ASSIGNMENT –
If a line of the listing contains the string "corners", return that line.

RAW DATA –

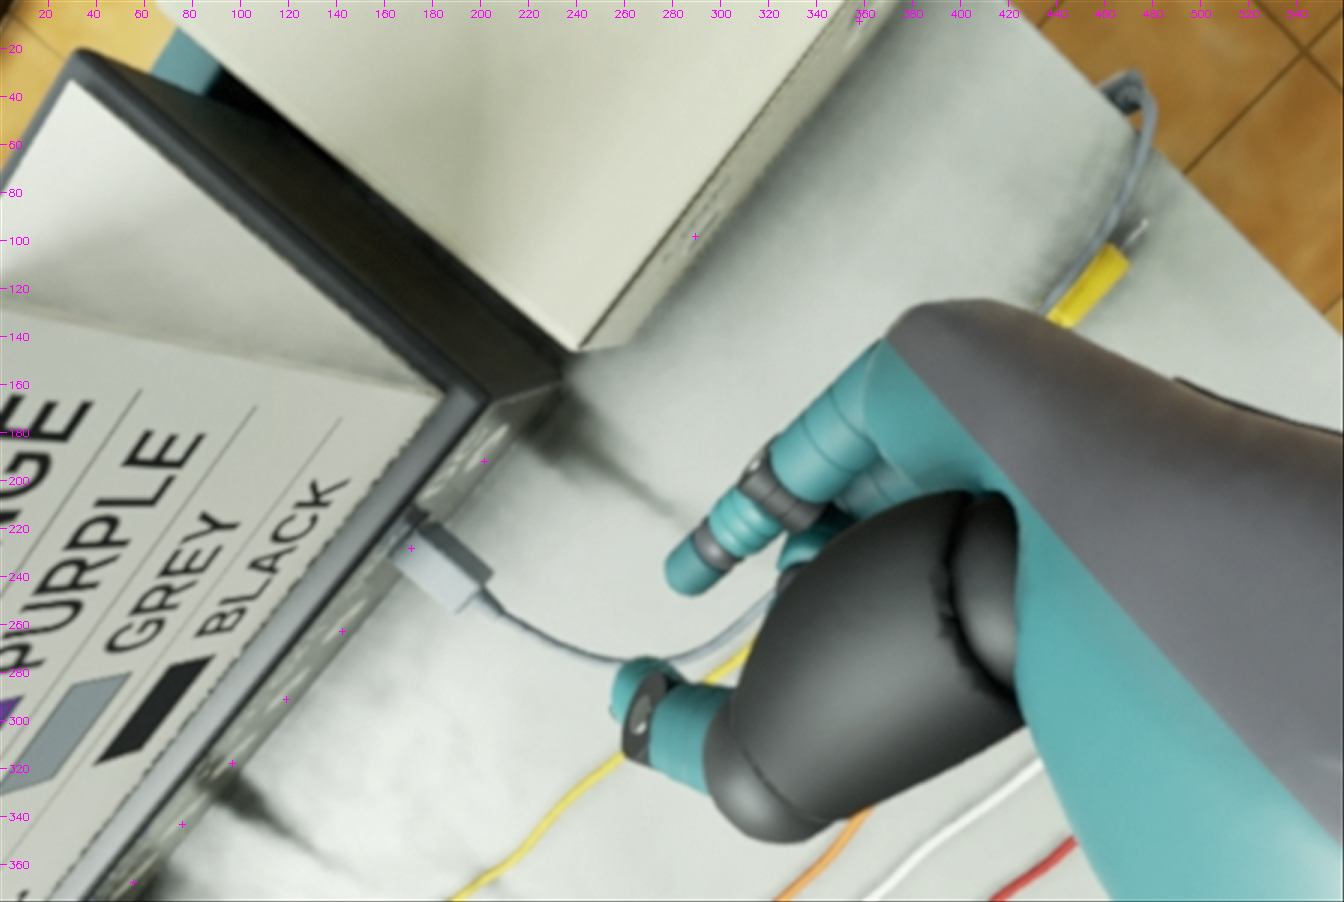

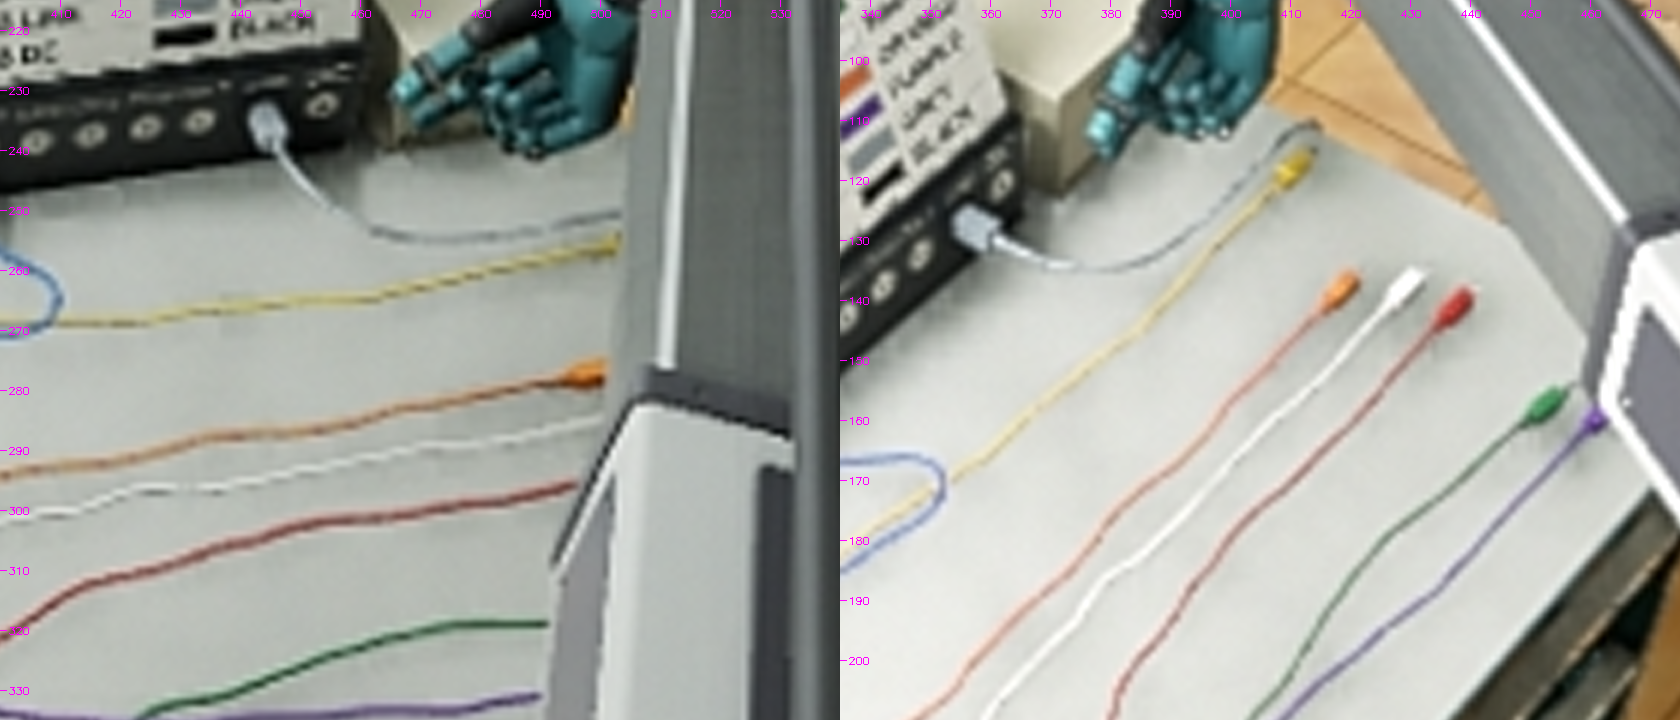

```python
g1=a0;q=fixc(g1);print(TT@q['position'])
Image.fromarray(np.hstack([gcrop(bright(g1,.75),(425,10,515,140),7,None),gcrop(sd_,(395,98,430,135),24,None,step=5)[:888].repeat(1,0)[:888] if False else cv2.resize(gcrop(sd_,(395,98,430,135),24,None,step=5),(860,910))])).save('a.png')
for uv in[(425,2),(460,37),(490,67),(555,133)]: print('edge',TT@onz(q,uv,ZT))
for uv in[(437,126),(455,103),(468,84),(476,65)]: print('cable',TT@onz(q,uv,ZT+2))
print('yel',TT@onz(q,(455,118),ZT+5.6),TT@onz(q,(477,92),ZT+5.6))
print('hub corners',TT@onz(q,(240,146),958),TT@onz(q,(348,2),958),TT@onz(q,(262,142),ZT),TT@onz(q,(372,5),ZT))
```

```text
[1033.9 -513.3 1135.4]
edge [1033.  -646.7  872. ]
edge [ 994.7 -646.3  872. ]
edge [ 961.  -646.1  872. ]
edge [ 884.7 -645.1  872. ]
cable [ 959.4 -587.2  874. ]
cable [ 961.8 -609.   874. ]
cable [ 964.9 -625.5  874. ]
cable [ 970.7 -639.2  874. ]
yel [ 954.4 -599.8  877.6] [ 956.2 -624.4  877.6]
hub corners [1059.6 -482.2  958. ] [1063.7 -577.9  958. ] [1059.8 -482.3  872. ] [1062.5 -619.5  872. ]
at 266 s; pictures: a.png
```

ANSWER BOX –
print('hub corners',TT@onz(q,(240,146),958),TT@onz(q,(348,2),958),TT@onz(q,(262,142),ZT),TT@onz(q,(372,5),ZT))
hub corners [1059.6 -482.2  958. ] [1063.7 -577.9  958. ] [1059.8 -482.3  872. ] [1062.5 -619.5  872. ]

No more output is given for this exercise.